Hezbollah chief Naim Qassem said the group would not allow itself to be disarmed on Saturday as he addressed supporters marking one year since the killing by Israel of his predecessor Hassan Nasrallah.

The charismatic leader was killed in an Israeli air strike on the southern suburbs of Beirut on September 27, 2024.

"We will never abandon our weapons, nor will we relinquish them," Qassem told the tens of thousands of supporters gathered at the tomb of the former chief on Saturday.

"We are ready for martyrdom," he added.

Waving the group's yellow banner as well as Lebanese, Palestinian and Iranian flags, Hezbollah supporters gathered at the mausoleum, near Beirut airport, chanting "death to America, death to Israel" while partisan and religious songs blared from loudspeakers, an AFP journalist reported.

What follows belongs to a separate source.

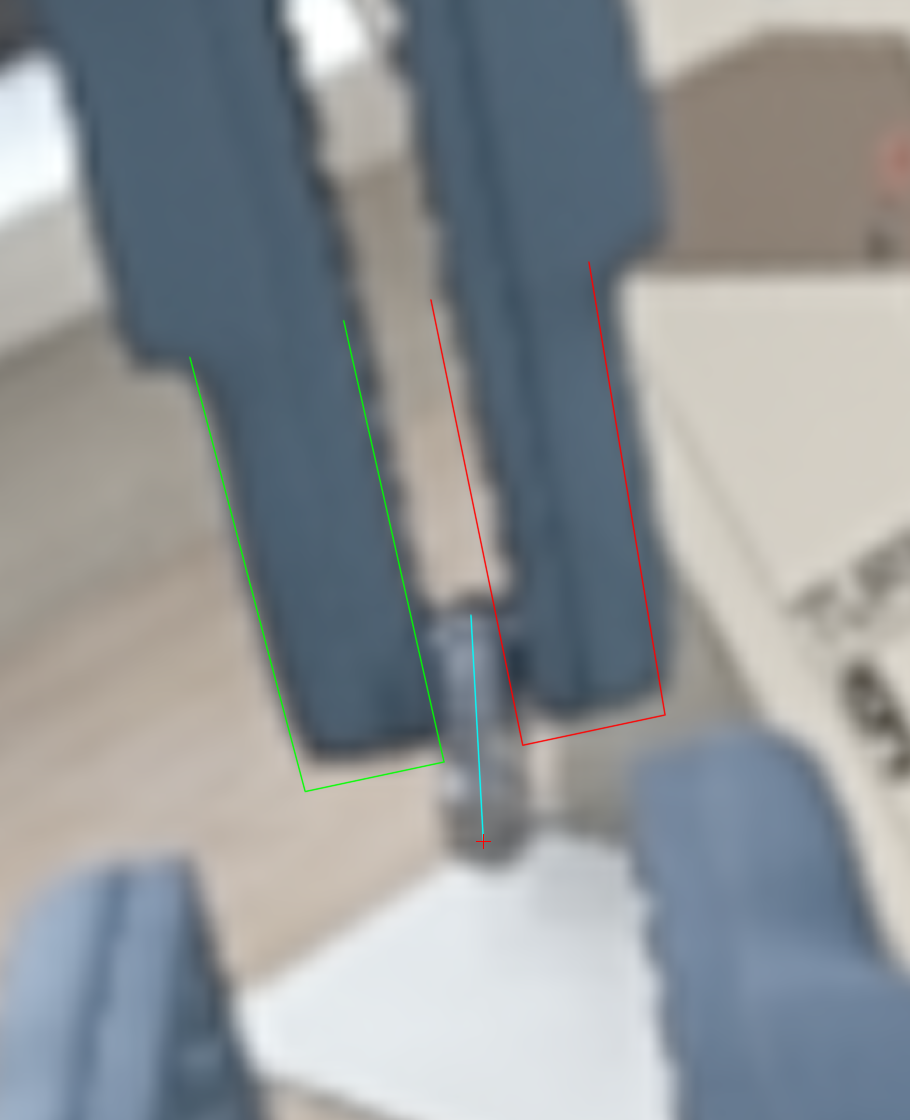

Iranian security chief Ali Larijani was in attendance. Tehran is a key supporter of Hezbollah.

Hezbollah is commemorating the killings of Nasrallah and second-in-command Hashem Safieddine in a series of events which began on Thursday with the projection of their images onto the iconic Raouche rock in Beirut, despite government opposition and the party's lack of official authorisation.

That opposition in turn drew criticism of the government from Hezbollah supporters.

In a statement on Saturday, Lebanese President Joseph Aoun expressed his hope that "this painful anniversary will serve as a rallying point, reinforcing the belief that Lebanon's salvation lies in having one unified state, one army and constitutional institutions that protect sovereignty and uphold dignity".

Despite a November ceasefire that ended over a year of hostilities between Hezbollah and Israel, the latter has kept up regular strikes on Lebanon and still has troops positioned at five border points inside Lebanon.

Hezbollah is under intense pressure to hand over its weapons, with the Lebanese army having drawn up a plan to disarm it, beginning in the south.

Lebanon itself is under pressure from the United States and ongoing Israeli strikes.

Israeli Prime Minister Benjamin Netanyahu praised Lebanon's efforts towards disarming Hezbollah from the United Nations General Assembly on Friday, but said he needed "more than words".